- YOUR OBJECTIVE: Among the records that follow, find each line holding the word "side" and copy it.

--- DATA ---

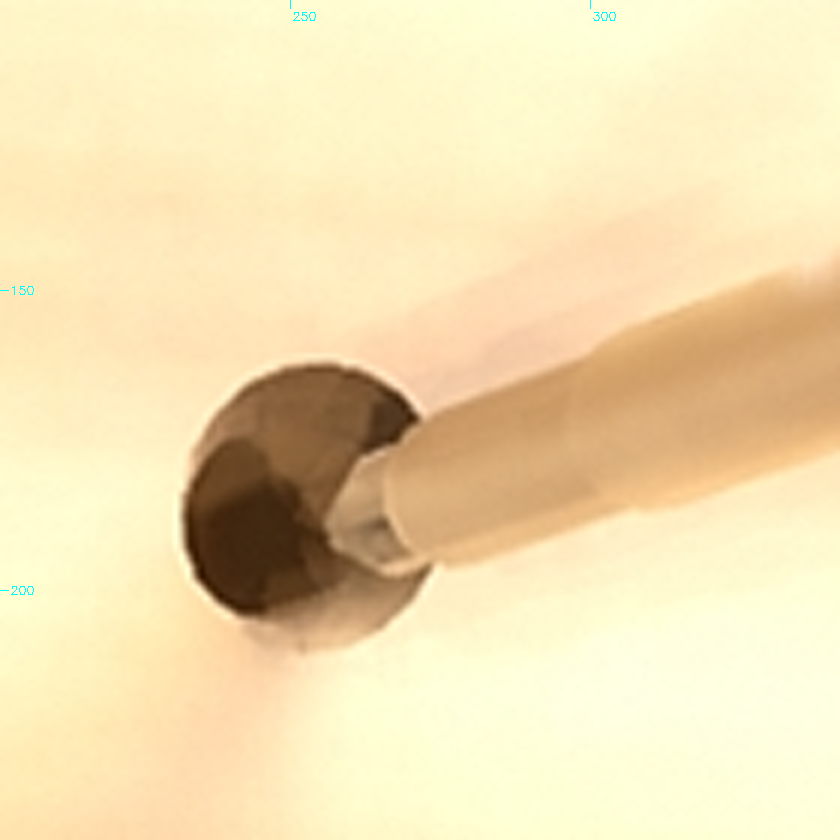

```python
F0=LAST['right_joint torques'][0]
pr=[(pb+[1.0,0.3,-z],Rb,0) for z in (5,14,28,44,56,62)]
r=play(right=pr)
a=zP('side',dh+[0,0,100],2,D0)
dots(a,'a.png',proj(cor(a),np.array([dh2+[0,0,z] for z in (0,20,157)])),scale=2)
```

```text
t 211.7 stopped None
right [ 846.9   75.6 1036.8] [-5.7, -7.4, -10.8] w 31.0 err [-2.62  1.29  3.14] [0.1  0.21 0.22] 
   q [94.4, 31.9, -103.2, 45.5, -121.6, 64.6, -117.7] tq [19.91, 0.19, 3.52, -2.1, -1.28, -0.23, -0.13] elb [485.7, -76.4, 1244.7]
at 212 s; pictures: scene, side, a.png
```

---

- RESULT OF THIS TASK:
a=zP('side',dh+[0,0,100],2,D0)
at 212 s; pictures: scene, side, a.png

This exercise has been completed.